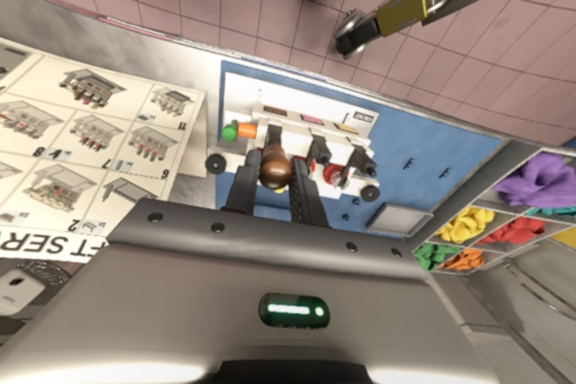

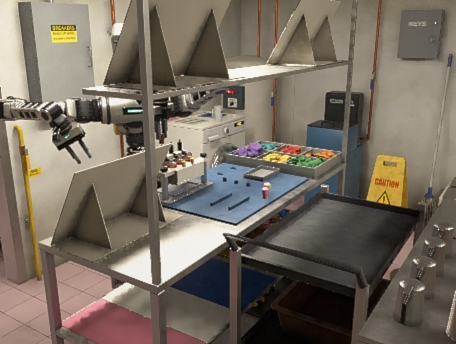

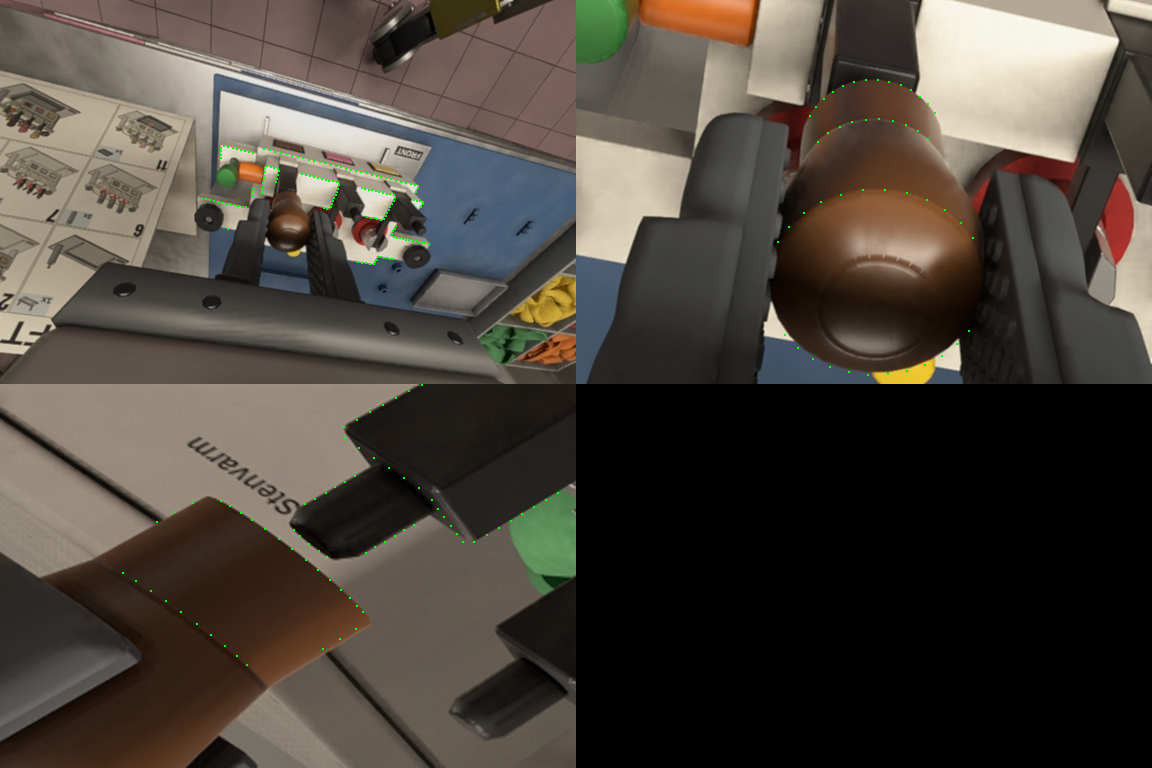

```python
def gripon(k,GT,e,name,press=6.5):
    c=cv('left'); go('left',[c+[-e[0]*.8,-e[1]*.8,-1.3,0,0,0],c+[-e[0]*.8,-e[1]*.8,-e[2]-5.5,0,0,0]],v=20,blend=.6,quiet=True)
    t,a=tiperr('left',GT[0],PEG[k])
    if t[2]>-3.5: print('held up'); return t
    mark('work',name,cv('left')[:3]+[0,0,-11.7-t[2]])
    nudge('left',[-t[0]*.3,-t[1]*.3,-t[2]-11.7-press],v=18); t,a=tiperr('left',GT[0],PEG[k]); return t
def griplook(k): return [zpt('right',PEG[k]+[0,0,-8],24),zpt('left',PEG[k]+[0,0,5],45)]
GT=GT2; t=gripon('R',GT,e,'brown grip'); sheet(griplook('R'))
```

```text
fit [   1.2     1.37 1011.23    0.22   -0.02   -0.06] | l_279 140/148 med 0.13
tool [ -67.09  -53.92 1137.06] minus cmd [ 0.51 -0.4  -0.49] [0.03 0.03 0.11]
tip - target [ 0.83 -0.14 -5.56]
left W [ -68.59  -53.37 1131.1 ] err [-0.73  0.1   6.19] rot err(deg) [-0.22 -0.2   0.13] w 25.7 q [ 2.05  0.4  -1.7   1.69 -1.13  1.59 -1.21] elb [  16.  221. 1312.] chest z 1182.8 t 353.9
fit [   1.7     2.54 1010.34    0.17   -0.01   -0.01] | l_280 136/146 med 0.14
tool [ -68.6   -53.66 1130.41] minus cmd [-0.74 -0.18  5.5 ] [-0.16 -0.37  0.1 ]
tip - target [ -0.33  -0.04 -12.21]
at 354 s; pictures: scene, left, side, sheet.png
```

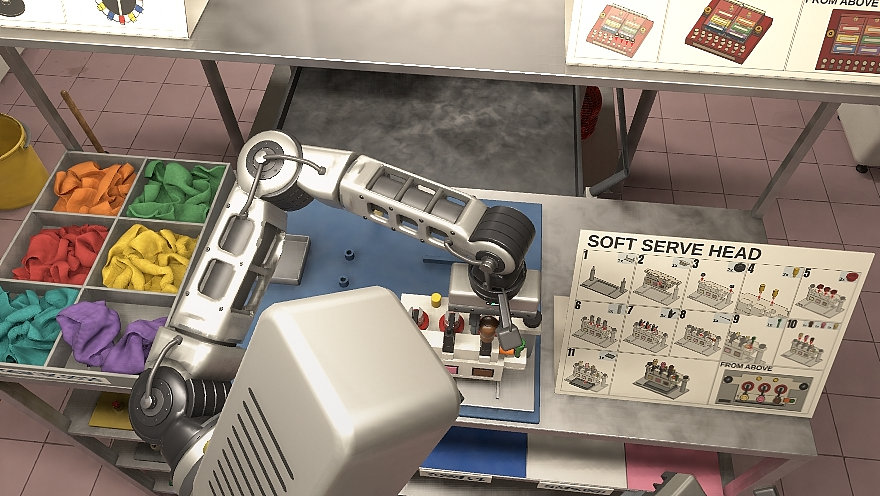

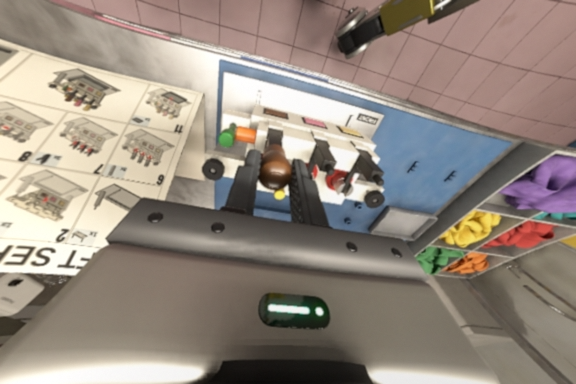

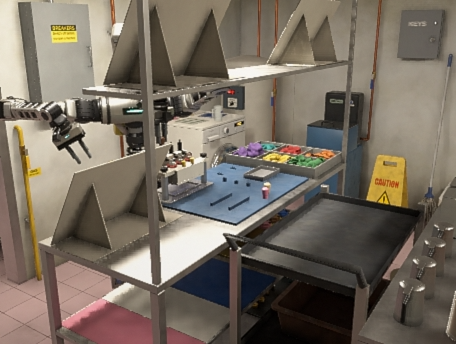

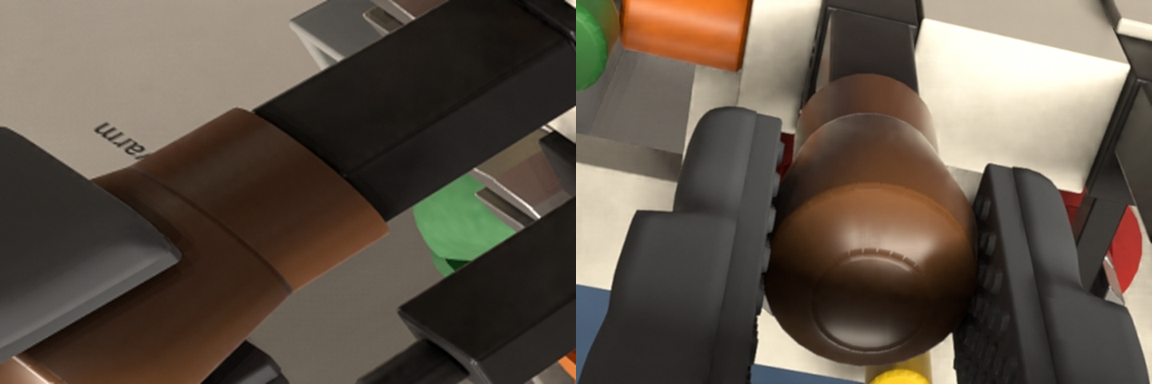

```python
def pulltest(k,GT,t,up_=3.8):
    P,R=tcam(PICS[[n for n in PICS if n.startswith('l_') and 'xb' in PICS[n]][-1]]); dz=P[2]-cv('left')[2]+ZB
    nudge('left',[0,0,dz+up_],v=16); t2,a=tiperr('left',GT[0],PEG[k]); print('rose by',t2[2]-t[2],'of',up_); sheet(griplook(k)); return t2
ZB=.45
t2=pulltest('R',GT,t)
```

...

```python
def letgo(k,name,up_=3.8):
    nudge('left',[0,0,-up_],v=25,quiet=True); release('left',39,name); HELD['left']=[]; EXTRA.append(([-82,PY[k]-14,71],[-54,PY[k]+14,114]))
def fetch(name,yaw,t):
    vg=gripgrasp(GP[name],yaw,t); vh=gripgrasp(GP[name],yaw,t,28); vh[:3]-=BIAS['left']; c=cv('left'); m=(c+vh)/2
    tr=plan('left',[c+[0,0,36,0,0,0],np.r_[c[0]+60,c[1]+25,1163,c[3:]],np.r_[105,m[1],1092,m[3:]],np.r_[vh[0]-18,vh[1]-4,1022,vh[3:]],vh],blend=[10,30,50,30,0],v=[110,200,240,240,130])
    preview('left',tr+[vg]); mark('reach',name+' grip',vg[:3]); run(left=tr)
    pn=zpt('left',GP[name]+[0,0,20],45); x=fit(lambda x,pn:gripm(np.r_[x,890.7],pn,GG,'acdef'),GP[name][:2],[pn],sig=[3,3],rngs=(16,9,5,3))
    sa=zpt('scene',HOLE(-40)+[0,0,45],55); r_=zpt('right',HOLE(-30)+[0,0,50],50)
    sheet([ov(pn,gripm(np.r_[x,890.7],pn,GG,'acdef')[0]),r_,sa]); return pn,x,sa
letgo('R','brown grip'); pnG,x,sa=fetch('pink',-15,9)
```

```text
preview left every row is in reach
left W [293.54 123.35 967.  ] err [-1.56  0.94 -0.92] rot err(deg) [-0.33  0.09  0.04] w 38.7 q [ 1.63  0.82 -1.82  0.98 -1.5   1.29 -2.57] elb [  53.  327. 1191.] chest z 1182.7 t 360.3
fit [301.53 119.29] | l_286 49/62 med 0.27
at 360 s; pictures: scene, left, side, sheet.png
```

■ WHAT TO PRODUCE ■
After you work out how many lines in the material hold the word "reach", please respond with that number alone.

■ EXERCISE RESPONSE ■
2